Cardiology for the Streets is a practical, experience-driven guide to cardiac decision-making in prehospital and frontline emergency care, where information is incomplete, ECGs are often nondiagnostic, and the most important decisions are made before labs, imaging, or cardiology consults exist.
This is not a protocol manual.
It is a book about judgment.
Written by a registered nurse, paramedic, cardiovascular leader, cath lab clinician, and flight program educator, this book focuses on what actually saves patients when cardiology does not announce itself clearly.
Inside, you will learn how to:
• Recognize high-risk cardiac patients with normal or misleading ECGs
• Understand why symptom relief does not equal physiologic safety
• Identify acute coronary syndromes beyond classic STEMI patterns
• Avoid anchoring on reassuring vitals, trends, or group consensus
• Make better destination, escalation, and timing decisions under pressure
• Think clearly when protocols end and uncertainty begins
A dedicated case section presents real-world scenarios that expose how cardiac patients are missed, delayed, or falsely reassured in the field, followed by discussion tools designed for EMS education, training officers, and medical directors.

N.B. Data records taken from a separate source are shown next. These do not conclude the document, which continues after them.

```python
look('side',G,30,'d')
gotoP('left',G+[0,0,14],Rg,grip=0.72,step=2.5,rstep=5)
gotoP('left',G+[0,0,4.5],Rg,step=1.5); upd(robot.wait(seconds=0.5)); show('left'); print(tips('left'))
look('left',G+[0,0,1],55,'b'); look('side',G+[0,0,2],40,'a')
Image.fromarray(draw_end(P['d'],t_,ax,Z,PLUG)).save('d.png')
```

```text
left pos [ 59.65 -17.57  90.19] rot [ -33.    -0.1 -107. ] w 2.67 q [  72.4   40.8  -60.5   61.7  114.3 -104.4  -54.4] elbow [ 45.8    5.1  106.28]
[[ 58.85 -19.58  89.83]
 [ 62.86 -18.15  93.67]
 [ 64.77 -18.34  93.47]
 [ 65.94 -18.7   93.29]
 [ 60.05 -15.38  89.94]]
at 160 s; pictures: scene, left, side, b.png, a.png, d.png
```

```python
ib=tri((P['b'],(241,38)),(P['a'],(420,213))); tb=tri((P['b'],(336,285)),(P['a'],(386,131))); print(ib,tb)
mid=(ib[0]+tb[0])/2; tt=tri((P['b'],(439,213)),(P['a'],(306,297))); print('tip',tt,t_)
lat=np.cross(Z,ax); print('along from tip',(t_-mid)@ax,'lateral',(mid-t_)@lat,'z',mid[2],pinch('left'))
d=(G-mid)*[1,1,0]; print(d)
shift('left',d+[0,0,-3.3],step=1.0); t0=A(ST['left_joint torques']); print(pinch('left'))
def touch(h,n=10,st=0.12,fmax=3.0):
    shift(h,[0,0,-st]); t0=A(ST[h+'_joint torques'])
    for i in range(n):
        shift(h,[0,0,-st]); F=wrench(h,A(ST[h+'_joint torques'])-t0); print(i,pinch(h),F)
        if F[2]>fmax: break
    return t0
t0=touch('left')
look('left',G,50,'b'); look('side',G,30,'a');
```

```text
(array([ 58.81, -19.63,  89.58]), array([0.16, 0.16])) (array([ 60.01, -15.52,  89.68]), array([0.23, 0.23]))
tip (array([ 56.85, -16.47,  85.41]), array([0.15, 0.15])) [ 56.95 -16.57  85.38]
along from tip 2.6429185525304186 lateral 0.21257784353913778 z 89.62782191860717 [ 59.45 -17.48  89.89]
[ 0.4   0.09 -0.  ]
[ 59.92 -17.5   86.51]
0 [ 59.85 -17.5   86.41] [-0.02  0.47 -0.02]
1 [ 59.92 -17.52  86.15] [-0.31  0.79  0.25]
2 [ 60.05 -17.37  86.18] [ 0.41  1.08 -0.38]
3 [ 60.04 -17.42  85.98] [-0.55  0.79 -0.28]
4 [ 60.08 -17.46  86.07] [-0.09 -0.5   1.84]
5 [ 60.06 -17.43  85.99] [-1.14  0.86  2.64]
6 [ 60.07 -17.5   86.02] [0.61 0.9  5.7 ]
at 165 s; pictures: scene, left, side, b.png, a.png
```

This book is designed for:
• Paramedics and advanced EMTs
• Flight and critical care clinicians
• EMS educators and training officers
• Medical directors and quality leaders
• Experienced providers who want to sharpen judgment, not memorize algorithms
If you have ever thought:
“He looks better.”
“The ECG is normal.”
“Let’s see how this goes.”
This book is for you.
Cardiology for the Streets does not replace protocols or medical direction. It gives language to the decisions emergency clinicians already make and helps them recognize risk earlier, communicate urgency better, and understand why cardiology on the street behaves differently than cardiology in textbooks.
Because the most dangerous cardiac patients rarely look dramatic.
And the most important decisions happen before the hospital ever takes the patient.